Я запрокинул бутылку и пил из нее, пока она не опустела. Потом, с решимостью того, кто пьет с раннего утра, достал из сумки еще одну бутылку, закурил и сел писать.
ПРИТЧА О БУДДЕ МЕНЯЮЩЕМСЯ
Устав от долгих скитаний, бескрайних постов и голодания, от тяжелых телесных испытаний и суровых ограничений, Сиддхартха Гаутама присел под смоковницей.
Задумался и понял, что находится недалеко от города Варанаси, иногда называемого Бенаресом. «Останусь тут подольше, — сказал себе Сиддхартха. — Хватит уже скитаться, я падаю от истощения.

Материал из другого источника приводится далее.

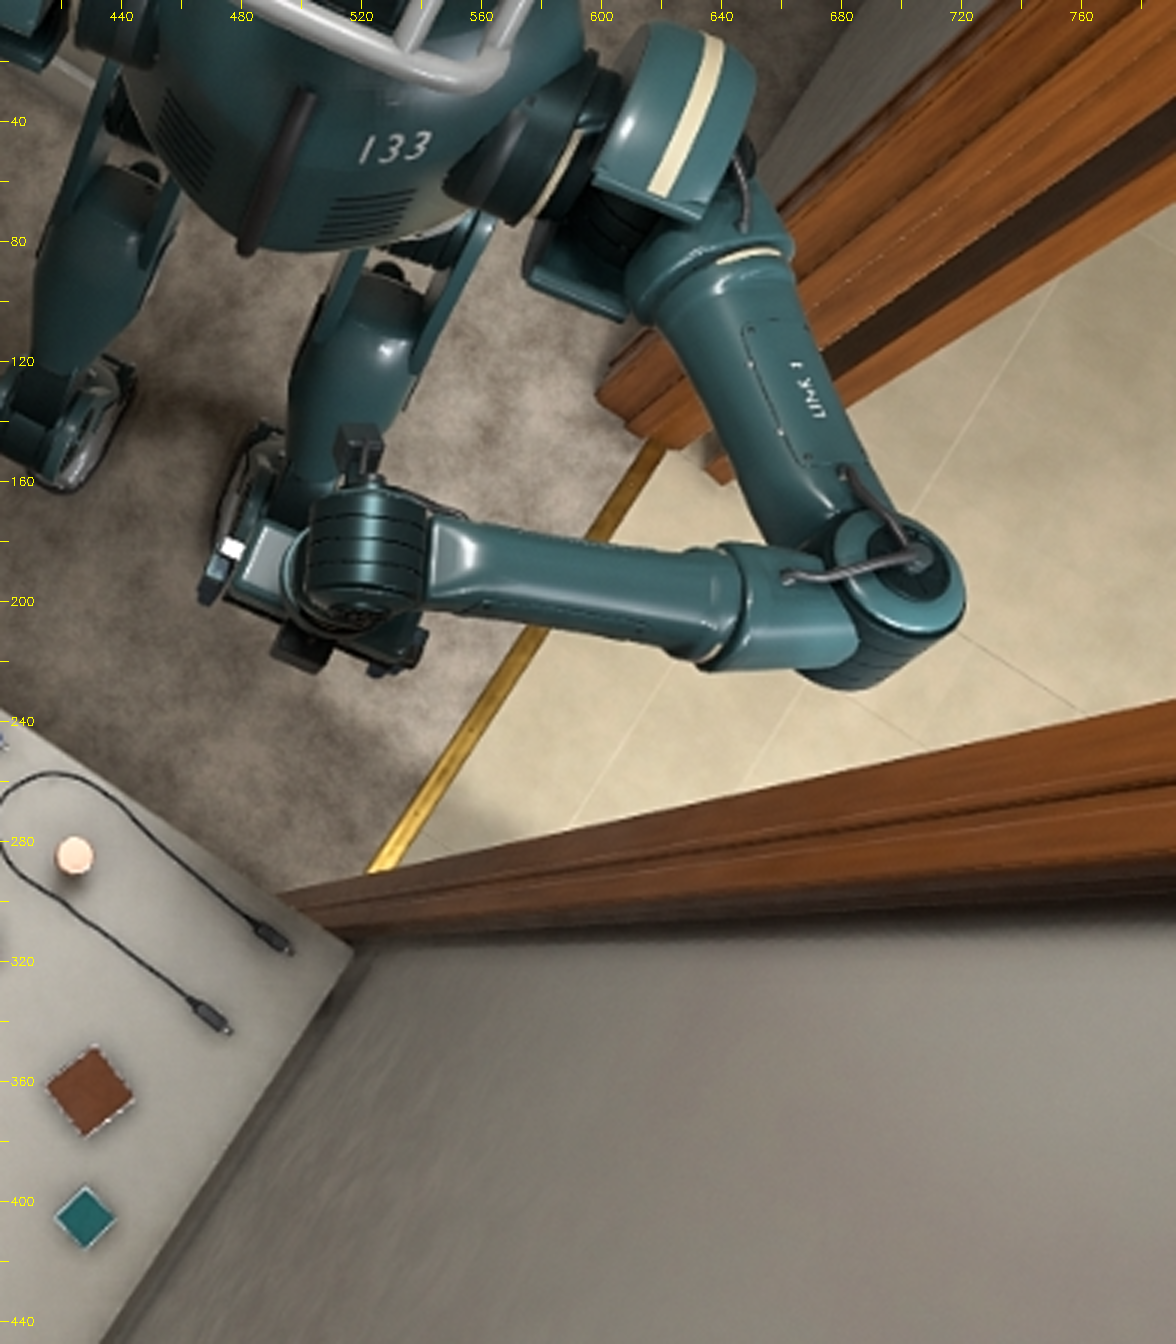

Я не получил просветления, а только измучил тело и дух. Этими испытаниями мне ничего не достичь. Насколько больше я знаю теперь, чем раньше? То, что голодать трудно и мучительно? Так это я всегда знал! Полная чушь! Говорят, мудрецом можно стать, только пройдя испытания! Это слова какого-нибудь одержимого идиота. Могу себе представить, как он сидит в прохладной комнате, объевшись сладостями, и от излишка энергии думает о самоистязании. От сладкого в нем множатся силы, и он хочет стать героем и мучеником одновременно. Хочет быть грозным и суровым, хочет совершить что-нибудь потрясающее. И от нетерпения потягивается так сильно, что хрустят суставы.
М-да. Только такие люди могут придумать эту глупость, что испытание тела и духа ведет к мудрости. М-да…»
И Сиддхартха вздохнул.
Вдруг, откуда ни возьмись, под зыбкой тенью смоковницы выросла фигурка мальчика. Ребенок встал перед Сиддхартхой и посмотрел на него. А потом нахмурился.
— Как дела? — спросил Сиддхартха.
— Ничего! — промямлил мальчик, явно ему не особо хотелось говорить.
— Как так, ничего? — слегка разозлился Сиддхартха. — Ты разве не ищешь каких-нибудь ответов?
— Чего? — удивленно протянул тонким голоском мальчик.
— Хм, — фыркнул Сиддхартха, разозлившись на себя от голодания. Даже его шутки стали скучными и глупыми. Когда человек обрекает себя на голод, он не может быть очень веселым или хотя бы смешным, — сказал себе Сиддхартха. И когда он чересчур праведен — тоже, — добавил он в уме.